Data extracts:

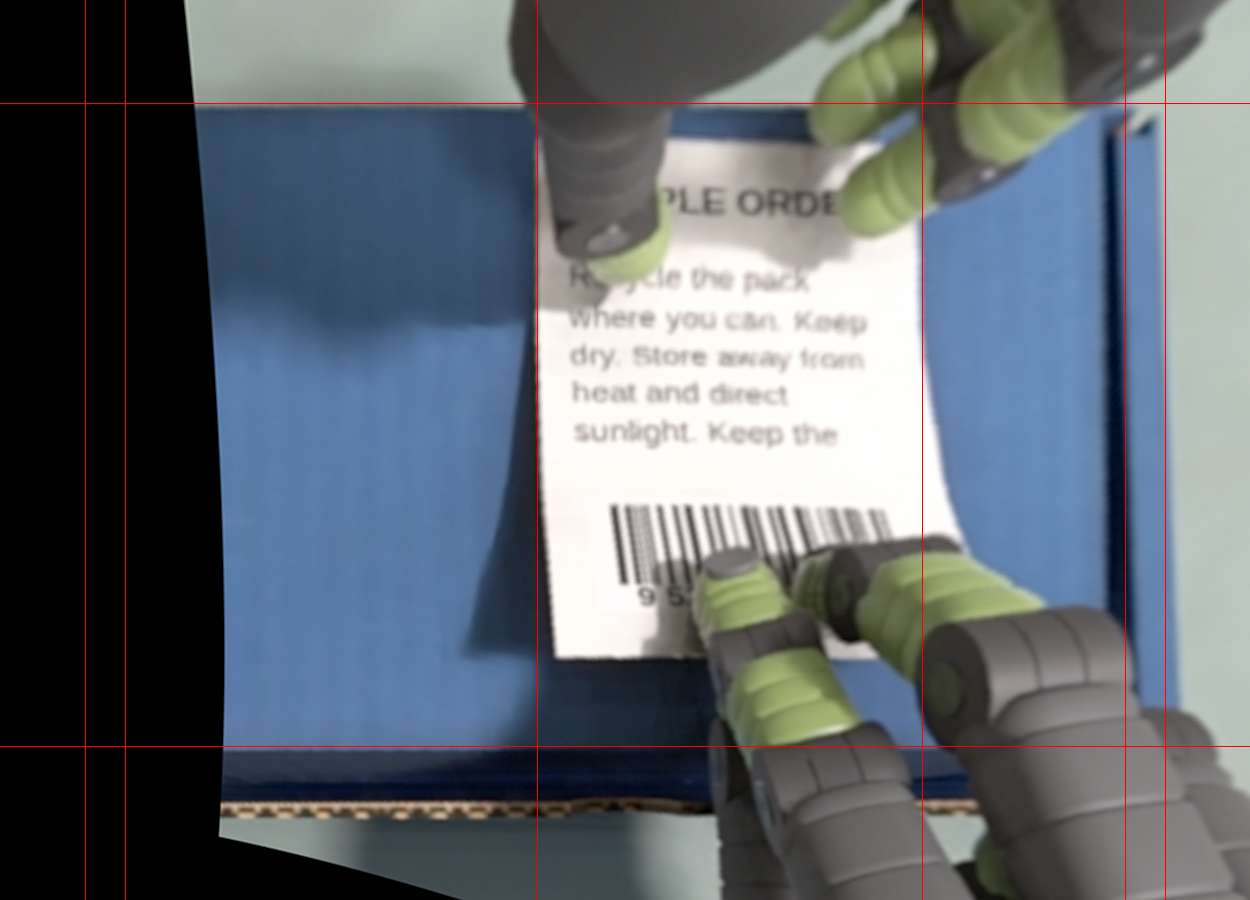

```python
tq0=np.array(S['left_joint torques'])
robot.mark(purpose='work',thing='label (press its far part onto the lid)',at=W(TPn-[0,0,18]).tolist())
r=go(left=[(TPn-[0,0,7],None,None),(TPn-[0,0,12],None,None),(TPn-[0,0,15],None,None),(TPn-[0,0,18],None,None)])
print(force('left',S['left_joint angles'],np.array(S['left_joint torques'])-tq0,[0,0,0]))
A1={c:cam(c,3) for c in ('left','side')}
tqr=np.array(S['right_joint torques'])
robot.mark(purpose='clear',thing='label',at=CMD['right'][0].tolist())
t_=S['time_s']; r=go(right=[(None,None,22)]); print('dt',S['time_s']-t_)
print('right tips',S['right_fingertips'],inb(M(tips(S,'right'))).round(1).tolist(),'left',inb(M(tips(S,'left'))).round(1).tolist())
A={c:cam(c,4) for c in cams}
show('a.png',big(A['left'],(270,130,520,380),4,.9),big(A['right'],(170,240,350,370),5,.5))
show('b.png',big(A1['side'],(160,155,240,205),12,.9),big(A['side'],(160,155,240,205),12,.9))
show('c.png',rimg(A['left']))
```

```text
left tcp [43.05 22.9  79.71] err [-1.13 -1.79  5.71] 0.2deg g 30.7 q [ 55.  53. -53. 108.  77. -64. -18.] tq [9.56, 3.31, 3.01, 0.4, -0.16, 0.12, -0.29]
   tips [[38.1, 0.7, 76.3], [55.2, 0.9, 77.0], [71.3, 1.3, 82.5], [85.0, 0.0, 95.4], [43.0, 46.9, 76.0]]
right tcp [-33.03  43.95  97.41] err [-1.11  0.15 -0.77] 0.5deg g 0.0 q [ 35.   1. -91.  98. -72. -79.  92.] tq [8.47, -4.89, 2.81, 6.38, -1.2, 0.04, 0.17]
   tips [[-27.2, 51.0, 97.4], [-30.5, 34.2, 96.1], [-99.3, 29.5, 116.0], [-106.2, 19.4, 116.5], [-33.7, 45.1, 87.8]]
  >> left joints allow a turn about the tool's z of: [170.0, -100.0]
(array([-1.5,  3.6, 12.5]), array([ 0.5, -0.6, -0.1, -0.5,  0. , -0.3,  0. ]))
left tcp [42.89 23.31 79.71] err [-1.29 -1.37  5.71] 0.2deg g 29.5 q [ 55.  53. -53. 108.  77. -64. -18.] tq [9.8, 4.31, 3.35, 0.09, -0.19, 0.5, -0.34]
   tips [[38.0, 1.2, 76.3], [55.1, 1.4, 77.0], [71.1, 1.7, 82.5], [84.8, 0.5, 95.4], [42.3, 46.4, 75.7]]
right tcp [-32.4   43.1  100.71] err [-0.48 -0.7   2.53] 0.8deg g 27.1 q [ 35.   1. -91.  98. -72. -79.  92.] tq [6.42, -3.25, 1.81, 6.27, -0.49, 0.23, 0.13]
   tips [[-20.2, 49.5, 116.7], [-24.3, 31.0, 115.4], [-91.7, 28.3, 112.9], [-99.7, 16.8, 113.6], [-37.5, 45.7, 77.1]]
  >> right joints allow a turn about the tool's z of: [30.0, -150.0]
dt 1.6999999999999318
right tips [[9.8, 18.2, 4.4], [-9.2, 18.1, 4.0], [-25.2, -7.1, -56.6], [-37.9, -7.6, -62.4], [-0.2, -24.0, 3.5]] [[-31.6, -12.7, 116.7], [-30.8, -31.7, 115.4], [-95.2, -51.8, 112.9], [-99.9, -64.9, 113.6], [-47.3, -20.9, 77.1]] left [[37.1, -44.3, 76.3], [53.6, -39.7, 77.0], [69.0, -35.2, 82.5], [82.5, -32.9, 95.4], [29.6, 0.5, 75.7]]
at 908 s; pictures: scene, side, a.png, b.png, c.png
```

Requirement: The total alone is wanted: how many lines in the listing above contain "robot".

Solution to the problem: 2